Condom Sales Projected To Grow As Chinese Embrace Sex Education And Contraceptives
The Chinese are becoming more health conscious, and many industries are benefiting from this. In particular, condom manufacturers have experienced “unprecedented growth” as a result of China’s increased awareness of sexually transmitted diseases and new government sanctioned sex-education reforms.
According to Bloomberg, which cited a report by Global Industry Analysts, approximately 9.2 million condoms were sold last year, and projections are only expected to increase. “It will be a huge and growing market for a long time to come," Mickie Leong, the head of the China sector of Ansell, an Australian company that owns a Chinese condom brand. “As consumers become more educated and more liberal, they consequently understand the need for safety, prevention and happiness all in one.”
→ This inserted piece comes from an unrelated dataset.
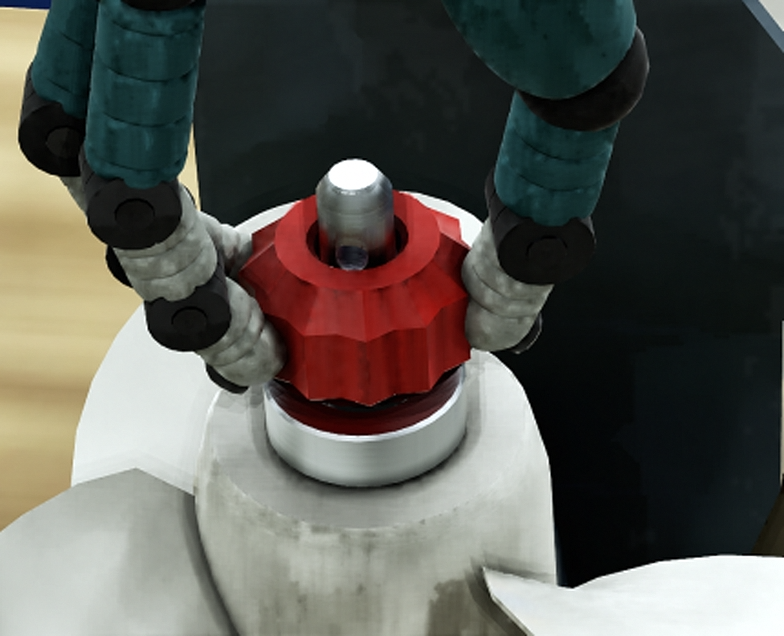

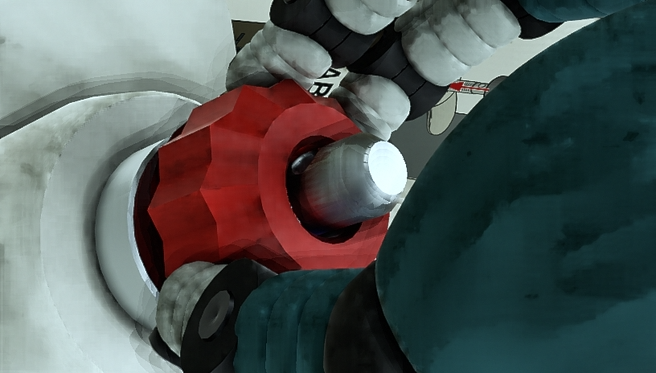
The San Jose-based research company, Global Industry Analysts, says the numbers will reflect it too. Projections show that sales will reach 14.6 billion by 2018, exceptional growth that would be a result of the government’s increased spending on reproductive health care products in addition to sex-education in schools.
According to a 2009 survey by the Peking University’s Institute of Population Research, less than 40 percent of Chinese people aged 15 and 24 received sex education at school. This is slowly changing, at least for some of China’s college students in Beijing. At Tsinghua University, located in the capital city, a vending machine was recently installed that dispenses condoms at no charge in addition to some free advice on safe sex on a screen. Authorities in North-central Anhui province have installed similar machines in their capital city, Hefei, as well. One of the nine that have been dispersed all over the city is on campus at the Anhui Agricultural University.
Many of those that attend universities equipped with the contraceptive welcome the addition. “It’s necessary that the school has something like this,” Guo Si, a freshman at a Beijing University, told Bloomberg. “When you’re in university and you have a boyfriend or girlfriend, sex will come naturally.”
Guo said the first time she held a condom was a month before she turned 20. She only did so because she was rolling a condom over a banana during one of her sex-education courses at school, called a “companion education” class.
This will hopefully help alleviate China’s growing number of STD cases, which the National Center for STD control called an “increasing epidemic of sexually transmitted infections, including HIV.” Incidences of STDs were concentrated in affluent regions and cities and most prominently affected those between the ages of 20 and 29.